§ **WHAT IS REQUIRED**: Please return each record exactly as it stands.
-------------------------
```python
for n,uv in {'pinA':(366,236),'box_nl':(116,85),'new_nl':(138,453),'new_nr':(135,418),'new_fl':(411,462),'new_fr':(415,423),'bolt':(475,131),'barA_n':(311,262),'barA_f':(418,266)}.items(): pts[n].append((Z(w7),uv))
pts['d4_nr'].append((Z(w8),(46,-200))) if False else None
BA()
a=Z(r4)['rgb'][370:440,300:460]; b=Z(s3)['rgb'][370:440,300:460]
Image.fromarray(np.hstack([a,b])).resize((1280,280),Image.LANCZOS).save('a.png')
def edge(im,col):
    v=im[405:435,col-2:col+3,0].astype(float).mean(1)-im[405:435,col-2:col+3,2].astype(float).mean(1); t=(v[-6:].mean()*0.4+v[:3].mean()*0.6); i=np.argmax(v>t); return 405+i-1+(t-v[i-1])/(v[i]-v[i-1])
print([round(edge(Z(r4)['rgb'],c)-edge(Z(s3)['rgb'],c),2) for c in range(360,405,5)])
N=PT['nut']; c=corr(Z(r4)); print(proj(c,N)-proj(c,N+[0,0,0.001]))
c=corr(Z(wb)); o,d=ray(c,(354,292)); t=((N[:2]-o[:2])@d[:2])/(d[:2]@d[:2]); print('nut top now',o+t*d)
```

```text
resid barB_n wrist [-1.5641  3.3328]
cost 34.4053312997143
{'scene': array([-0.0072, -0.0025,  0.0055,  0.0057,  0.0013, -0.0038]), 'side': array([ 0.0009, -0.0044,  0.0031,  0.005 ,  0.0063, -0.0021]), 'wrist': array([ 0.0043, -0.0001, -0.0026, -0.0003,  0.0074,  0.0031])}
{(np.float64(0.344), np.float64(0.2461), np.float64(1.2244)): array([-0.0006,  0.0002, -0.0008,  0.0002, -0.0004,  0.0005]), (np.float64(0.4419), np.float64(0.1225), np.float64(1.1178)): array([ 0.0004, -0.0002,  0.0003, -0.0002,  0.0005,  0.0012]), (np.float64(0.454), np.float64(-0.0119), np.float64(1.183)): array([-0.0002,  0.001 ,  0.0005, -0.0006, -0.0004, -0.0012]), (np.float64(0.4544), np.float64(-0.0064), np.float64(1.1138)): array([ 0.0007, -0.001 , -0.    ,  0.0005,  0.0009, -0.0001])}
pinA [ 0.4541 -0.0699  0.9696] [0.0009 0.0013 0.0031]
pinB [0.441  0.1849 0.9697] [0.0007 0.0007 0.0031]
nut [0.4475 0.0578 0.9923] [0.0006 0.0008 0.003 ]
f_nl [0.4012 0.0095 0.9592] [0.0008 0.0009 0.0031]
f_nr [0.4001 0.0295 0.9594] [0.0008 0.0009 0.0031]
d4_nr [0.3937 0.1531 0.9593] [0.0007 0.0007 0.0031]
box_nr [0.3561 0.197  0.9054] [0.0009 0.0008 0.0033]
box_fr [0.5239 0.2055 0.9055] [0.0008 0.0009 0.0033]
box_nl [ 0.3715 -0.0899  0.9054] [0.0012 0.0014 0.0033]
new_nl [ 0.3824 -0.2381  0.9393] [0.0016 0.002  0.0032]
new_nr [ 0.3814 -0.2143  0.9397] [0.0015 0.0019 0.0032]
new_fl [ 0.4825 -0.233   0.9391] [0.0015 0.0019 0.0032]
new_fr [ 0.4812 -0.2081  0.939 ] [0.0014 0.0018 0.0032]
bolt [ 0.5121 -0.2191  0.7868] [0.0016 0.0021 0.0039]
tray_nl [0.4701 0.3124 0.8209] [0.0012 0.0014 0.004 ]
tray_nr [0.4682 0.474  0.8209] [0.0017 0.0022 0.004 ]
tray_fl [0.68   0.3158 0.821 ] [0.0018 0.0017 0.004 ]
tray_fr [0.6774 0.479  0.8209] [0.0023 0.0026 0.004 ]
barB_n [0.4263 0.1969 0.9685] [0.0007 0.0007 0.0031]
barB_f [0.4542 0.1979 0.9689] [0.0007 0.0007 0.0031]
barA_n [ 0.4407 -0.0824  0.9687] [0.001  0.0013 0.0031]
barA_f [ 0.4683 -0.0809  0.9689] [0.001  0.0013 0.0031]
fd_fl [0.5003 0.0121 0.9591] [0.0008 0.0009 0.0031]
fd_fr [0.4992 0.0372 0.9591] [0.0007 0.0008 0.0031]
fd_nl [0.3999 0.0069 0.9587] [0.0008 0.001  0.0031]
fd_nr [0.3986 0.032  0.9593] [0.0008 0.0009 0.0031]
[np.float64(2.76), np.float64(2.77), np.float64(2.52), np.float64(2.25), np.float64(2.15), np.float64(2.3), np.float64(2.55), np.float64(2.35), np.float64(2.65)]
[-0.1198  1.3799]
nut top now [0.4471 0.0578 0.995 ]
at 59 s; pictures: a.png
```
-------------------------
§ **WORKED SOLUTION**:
```python
for n,uv in {'pinA':(366,236),'box_nl':(116,85),'new_nl':(138,453),'new_nr':(135,418),'new_fl':(411,462),'new_fr':(415,423),'bolt':(475,131),'barA_n':(311,262),'barA_f':(418,266)}.items(): pts[n].append((Z(w7),uv))
pts['d4_nr'].append((Z(w8),(46,-200))) if False else None
BA()
a=Z(r4)['rgb'][370:440,300:460]; b=Z(s3)['rgb'][370:440,300:460]
Image.fromarray(np.hstack([a,b])).resize((1280,280),Image.LANCZOS).save('a.png')
def edge(im,col):
    v=im[405:435,col-2:col+3,0].astype(float).mean(1)-im[405:435,col-2:col+3,2].astype(float).mean(1); t=(v[-6:].mean()*0.4+v[:3].mean()*0.6); i=np.argmax(v>t); return 405+i-1+(t-v[i-1])/(v[i]-v[i-1])
print([round(edge(Z(r4)['rgb'],c)-edge(Z(s3)['rgb'],c),2) for c in range(360,405,5)])
N=PT['nut']; c=corr(Z(r4)); print(proj(c,N)-proj(c,N+[0,0,0.001]))
c=corr(Z(wb)); o,d=ray(c,(354,292)); t=((N[:2]-o[:2])@d[:2])/(d[:2]@d[:2]); print('nut top now',o+t*d)
```

```text
resid barB_n wrist [-1.5641  3.3328]
cost 34.4053312997143
{'scene': array([-0.0072, -0.0025,  0.0055,  0.0057,  0.0013, -0.0038]), 'side': array([ 0.0009, -0.0044,  0.0031,  0.005 ,  0.0063, -0.0021]), 'wrist': array([ 0.0043, -0.0001, -0.0026, -0.0003,  0.0074,  0.0031])}
{(np.float64(0.344), np.float64(0.2461), np.float64(1.2244)): array([-0.0006,  0.0002, -0.0008,  0.0002, -0.0004,  0.0005]), (np.float64(0.4419), np.float64(0.1225), np.float64(1.1178)): array([ 0.0004, -0.0002,  0.0003, -0.0002,  0.0005,  0.0012]), (np.float64(0.454), np.float64(-0.0119), np.float64(1.183)): array([-0.0002,  0.001 ,  0.0005, -0.0006, -0.0004, -0.0012]), (np.float64(0.4544), np.float64(-0.0064), np.float64(1.1138)): array([ 0.0007, -0.001 , -0.    ,  0.0005,  0.0009, -0.0001])}
pinA [ 0.4541 -0.0699  0.9696] [0.0009 0.0013 0.0031]
pinB [0.441  0.1849 0.9697] [0.0007 0.0007 0.0031]
nut [0.4475 0.0578 0.9923] [0.0006 0.0008 0.003 ]
f_nl [0.4012 0.0095 0.9592] [0.0008 0.0009 0.0031]
f_nr [0.4001 0.0295 0.9594] [0.0008 0.0009 0.0031]
d4_nr [0.3937 0.1531 0.9593] [0.0007 0.0007 0.0031]
box_nr [0.3561 0.197  0.9054] [0.0009 0.0008 0.0033]
box_fr [0.5239 0.2055 0.9055] [0.0008 0.0009 0.0033]
box_nl [ 0.3715 -0.0899  0.9054] [0.0012 0.0014 0.0033]
new_nl [ 0.3824 -0.2381  0.9393] [0.0016 0.002  0.0032]
new_nr [ 0.3814 -0.2143  0.9397] [0.0015 0.0019 0.0032]
new_fl [ 0.4825 -0.233   0.9391] [0.0015 0.0019 0.0032]
new_fr [ 0.4812 -0.2081  0.939 ] [0.0014 0.0018 0.0032]
bolt [ 0.5121 -0.2191  0.7868] [0.0016 0.0021 0.0039]
tray_nl [0.4701 0.3124 0.8209] [0.0012 0.0014 0.004 ]
tray_nr [0.4682 0.474  0.8209] [0.0017 0.0022 0.004 ]
tray_fl [0.68   0.3158 0.821 ] [0.0018 0.0017 0.004 ]
tray_fr [0.6774 0.479  0.8209] [0.0023 0.0026 0.004 ]
barB_n [0.4263 0.1969 0.9685] [0.0007 0.0007 0.0031]
barB_f [0.4542 0.1979 0.9689] [0.0007 0.0007 0.0031]
barA_n [ 0.4407 -0.0824  0.9687] [0.001  0.0013 0.0031]
barA_f [ 0.4683 -0.0809  0.9689] [0.001  0.0013 0.0031]
fd_fl [0.5003 0.0121 0.9591] [0.0008 0.0009 0.0031]
fd_fr [0.4992 0.0372 0.9591] [0.0007 0.0008 0.0031]
fd_nl [0.3999 0.0069 0.9587] [0.0008 0.001  0.0031]
fd_nr [0.3986 0.032  0.9593] [0.0008 0.0009 0.0031]
[np.float64(2.76), np.float64(2.77), np.float64(2.52), np.float64(2.25), np.float64(2.15), np.float64(2.3), np.float64(2.55), np.float64(2.35), np.float64(2.65)]
[-0.1198  1.3799]
nut top now [0.4471 0.0578 0.995 ]
at 59 s; pictures: a.png
```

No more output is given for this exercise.